CunningCliff 23 Feb 2012 , 5:01pm

My old MD at HBOS tipped Carr's to me in the late Nineties, when its share price was still in two figures. Alas, I failed to listen to his words of wisdom! :0(

Cliff

geddinquick 23 Feb 2012 , 5:20pm

theRealGrinch; Carr's has more than doubled, counting divis - the FTSE has put on 35% over the period the article refers to.

theRealGrinch 23 Feb 2012 , 8:25pm

oh not disputing that - the share along with a number of others has outperformed. In fact, its a share I have looked at many times in more depth after screeners, but never had that final appeal to add it. Of course, dates are moving around to fit :-)

geddinquick 25 Feb 2012 , 2:16pm

No suggestions for the next Carr's then?

Blackboar 27 Feb 2012 , 4:28pm

Carrs has been a great share although I bought in slightly later in the low 500's. Current trading also looking good. Another share I picked up slightly earlier was James Halstead (JHD) which has performed even better with current 1/2 year expected to be yet again a record. I agree these shares do have more risk attached but if you stick to the principles laid out in the article you can mitigate the downside. The next Carr's? Cannot find one that matches all the criteria but my favourite for this year is Pressure Technologies (PRES). They supply oil rigs with high pressure cylinders, and another of my holdings, Lamprell (LAM), is seeing a record order book for new and re-furbished rigs, which suggests that the tide will turn for Pressure Technologies.
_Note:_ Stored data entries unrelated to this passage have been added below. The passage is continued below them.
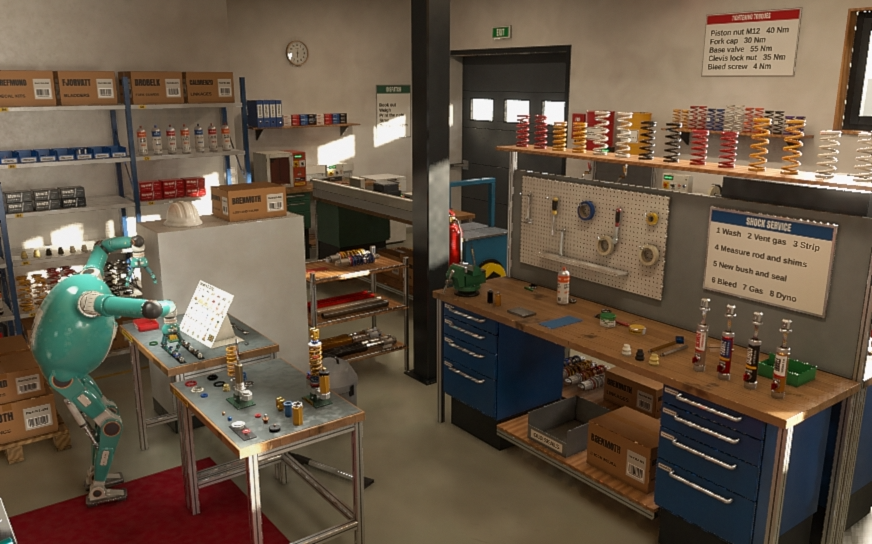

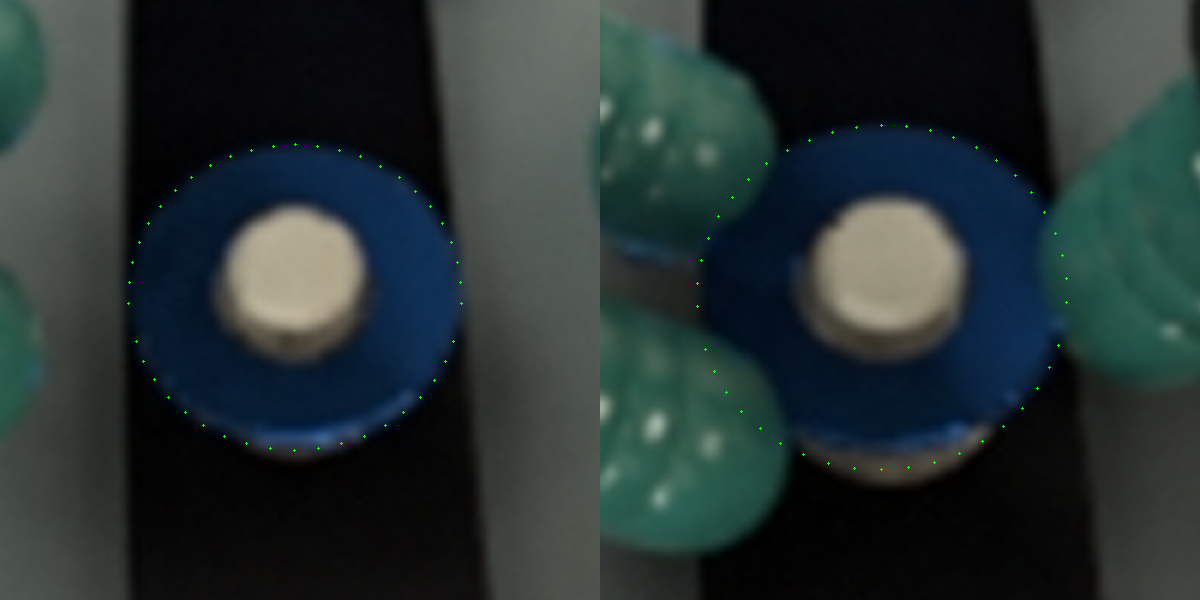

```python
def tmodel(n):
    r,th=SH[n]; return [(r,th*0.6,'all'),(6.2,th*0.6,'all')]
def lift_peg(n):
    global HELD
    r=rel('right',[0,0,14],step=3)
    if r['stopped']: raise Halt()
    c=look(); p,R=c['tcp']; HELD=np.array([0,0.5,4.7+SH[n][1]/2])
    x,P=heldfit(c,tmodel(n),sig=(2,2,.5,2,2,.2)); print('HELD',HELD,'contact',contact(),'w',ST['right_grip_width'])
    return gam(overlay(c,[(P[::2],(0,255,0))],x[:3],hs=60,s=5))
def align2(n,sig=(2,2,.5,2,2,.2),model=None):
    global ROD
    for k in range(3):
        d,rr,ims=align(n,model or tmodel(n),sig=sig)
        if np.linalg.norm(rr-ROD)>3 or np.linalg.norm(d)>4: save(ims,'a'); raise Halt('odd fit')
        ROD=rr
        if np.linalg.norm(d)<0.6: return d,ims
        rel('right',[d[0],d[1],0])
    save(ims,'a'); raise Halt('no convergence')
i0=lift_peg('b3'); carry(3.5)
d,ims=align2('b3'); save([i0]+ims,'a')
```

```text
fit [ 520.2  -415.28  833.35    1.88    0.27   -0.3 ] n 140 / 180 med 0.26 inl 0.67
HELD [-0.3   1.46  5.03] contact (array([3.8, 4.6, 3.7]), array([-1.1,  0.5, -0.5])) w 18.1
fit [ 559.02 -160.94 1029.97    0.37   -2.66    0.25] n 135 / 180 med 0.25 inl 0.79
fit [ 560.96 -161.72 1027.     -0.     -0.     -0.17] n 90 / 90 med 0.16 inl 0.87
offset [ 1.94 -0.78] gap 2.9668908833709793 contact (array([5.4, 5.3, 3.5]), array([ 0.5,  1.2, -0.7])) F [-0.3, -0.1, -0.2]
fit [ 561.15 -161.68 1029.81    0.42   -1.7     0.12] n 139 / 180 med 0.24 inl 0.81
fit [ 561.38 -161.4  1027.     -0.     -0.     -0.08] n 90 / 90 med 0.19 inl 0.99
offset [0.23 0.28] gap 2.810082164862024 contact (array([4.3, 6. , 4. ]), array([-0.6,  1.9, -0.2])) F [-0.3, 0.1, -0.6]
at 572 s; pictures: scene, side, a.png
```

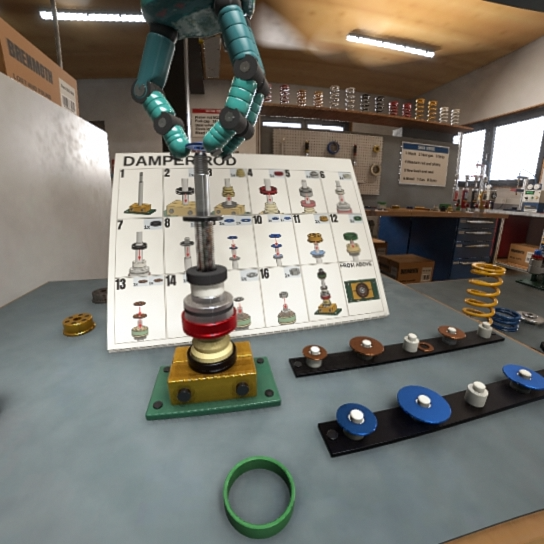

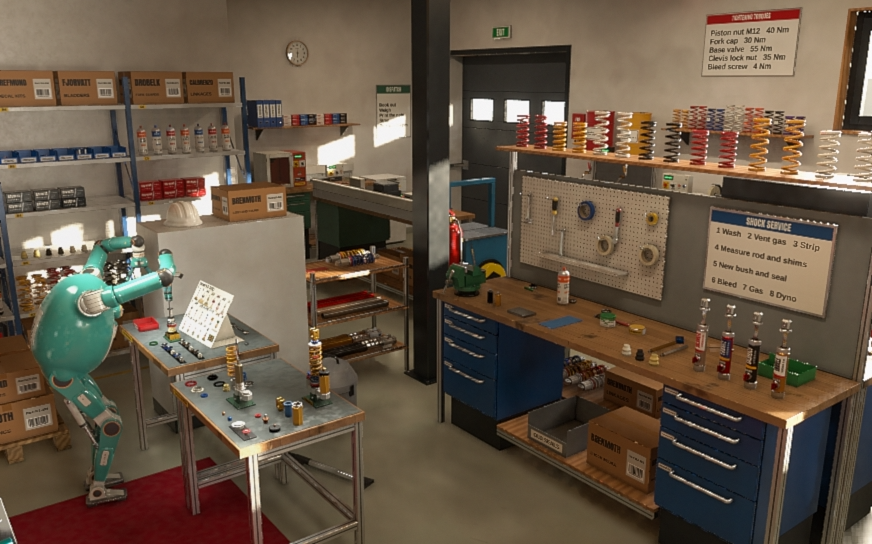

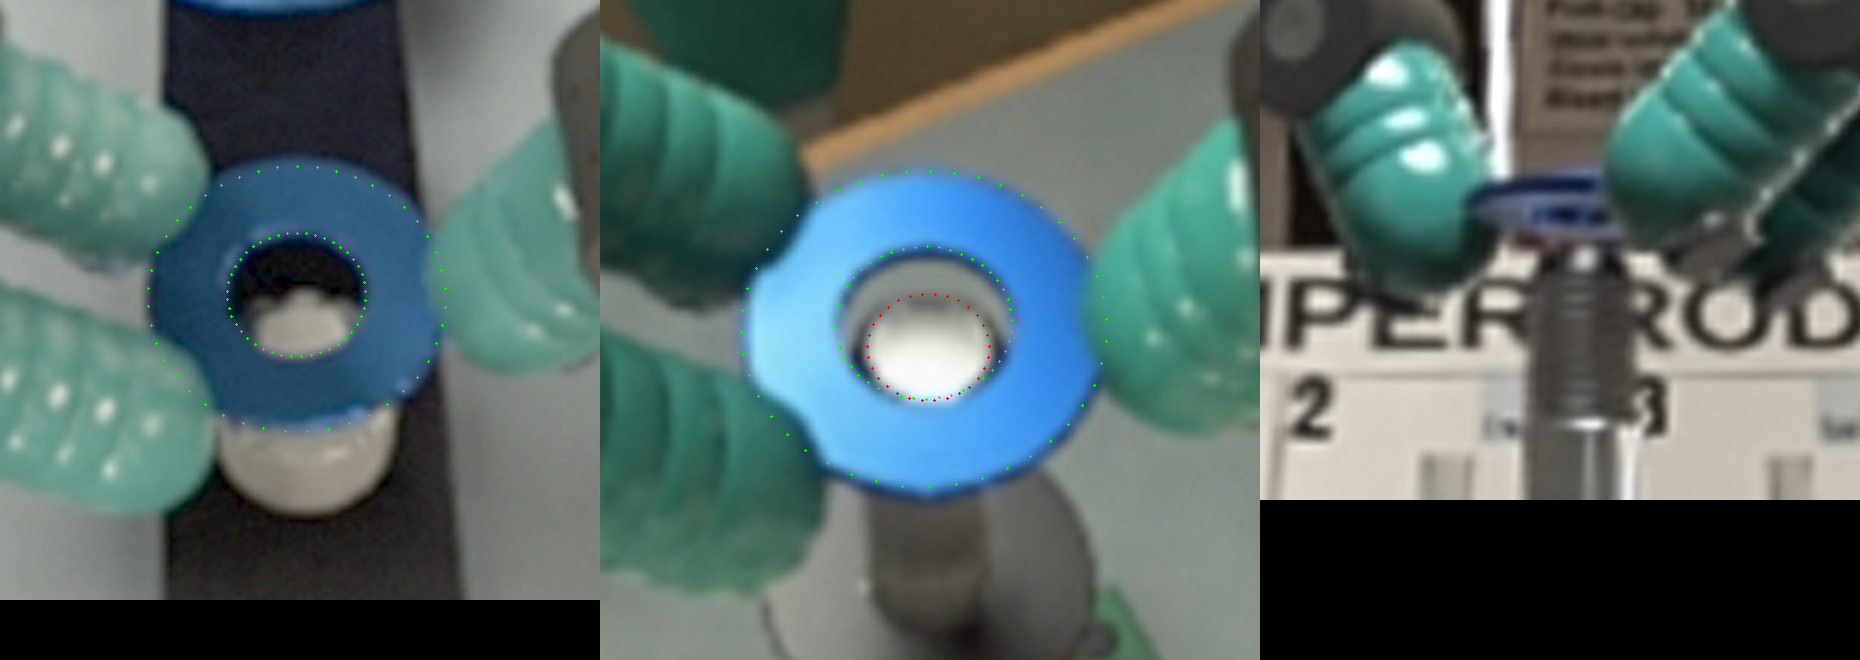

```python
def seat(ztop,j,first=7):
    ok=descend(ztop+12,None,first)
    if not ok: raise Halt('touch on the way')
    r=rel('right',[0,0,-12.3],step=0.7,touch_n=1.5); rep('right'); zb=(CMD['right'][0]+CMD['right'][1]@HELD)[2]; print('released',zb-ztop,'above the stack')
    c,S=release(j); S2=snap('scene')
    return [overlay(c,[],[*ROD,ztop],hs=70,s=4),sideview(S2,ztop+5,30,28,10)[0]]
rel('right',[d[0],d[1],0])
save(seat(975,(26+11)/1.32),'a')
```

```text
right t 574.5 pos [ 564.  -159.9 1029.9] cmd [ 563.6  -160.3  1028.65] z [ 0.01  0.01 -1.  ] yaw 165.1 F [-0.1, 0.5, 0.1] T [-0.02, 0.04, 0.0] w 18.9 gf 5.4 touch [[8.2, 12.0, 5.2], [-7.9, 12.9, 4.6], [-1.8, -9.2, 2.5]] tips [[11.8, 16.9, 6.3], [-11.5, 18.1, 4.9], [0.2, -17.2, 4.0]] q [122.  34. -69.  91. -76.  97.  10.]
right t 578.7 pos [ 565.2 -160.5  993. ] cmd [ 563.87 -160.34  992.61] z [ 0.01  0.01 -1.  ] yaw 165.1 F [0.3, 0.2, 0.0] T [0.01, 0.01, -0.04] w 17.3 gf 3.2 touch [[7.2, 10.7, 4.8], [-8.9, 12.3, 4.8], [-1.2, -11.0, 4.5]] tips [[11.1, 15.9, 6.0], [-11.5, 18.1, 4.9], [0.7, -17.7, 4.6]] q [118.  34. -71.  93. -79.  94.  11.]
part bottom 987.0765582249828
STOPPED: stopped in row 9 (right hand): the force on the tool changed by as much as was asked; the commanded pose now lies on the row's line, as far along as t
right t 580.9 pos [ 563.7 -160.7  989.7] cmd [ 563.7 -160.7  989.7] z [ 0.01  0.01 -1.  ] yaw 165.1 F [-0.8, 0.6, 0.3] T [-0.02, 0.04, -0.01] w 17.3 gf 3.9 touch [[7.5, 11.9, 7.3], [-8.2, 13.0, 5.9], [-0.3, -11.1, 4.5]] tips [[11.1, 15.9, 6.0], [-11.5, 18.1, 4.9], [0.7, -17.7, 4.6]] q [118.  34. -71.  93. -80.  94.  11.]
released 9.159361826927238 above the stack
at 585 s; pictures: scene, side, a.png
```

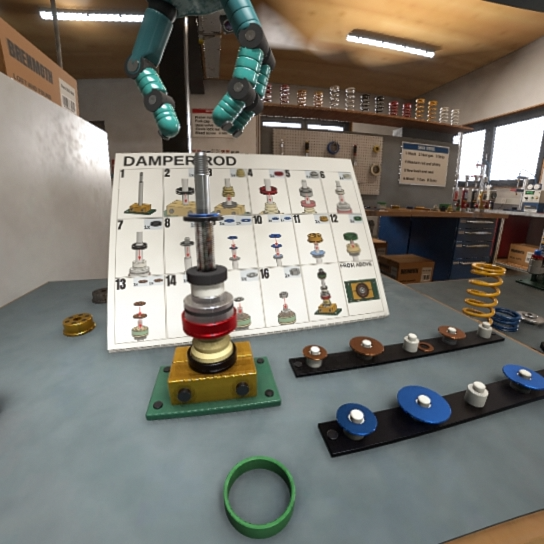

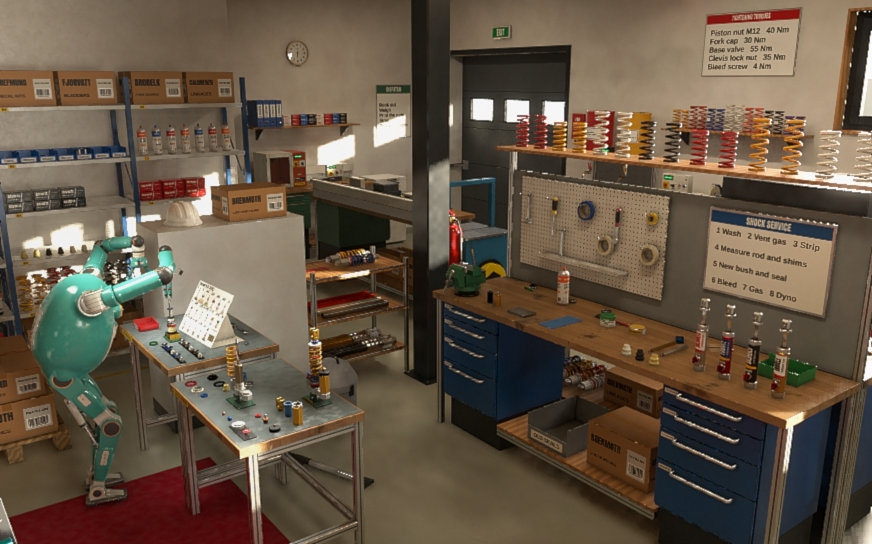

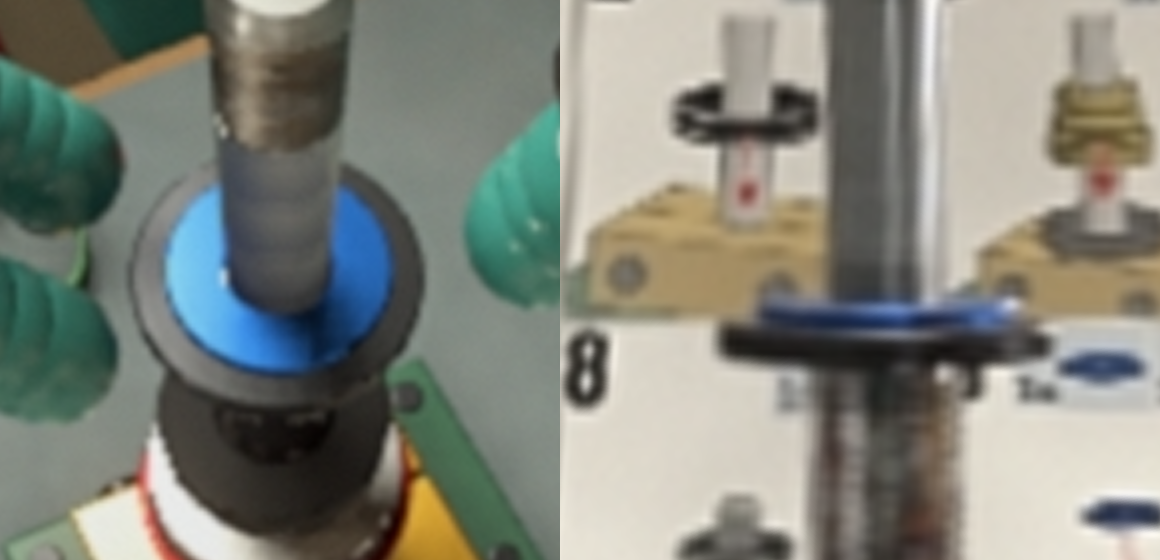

bouleversee 27 Feb 2012 , 4:28pm

What a disappointment. I thought you were going to tell us the ideal share to buy now. If you were able to suss out the ideal share in 09, why not now? I actually have 2 lots of Carrs, half bought in Jan. 05 at 548 and the rest in Nov. 2010 at 646 (inc. costs in both cases). Very satisfactory, but not as good as some others I bought in 09 and 10, eg British Polythene (almost tripled, still a reasonable yield and low P/E), Fenner (more than doubled) and GKN (almost doubled), still look pretty good value though I dare say others might say I should be taking profits. I have to confess, however, I wouldn't know what (if anything) to buy now, with the ongoing Greek situation and its eventual repercussions, and that I have also had some shockers.

bouleversee 27 Feb 2012 , 4:32pm

My figs. didn't include divis, btw., which have been very good on original purchase price.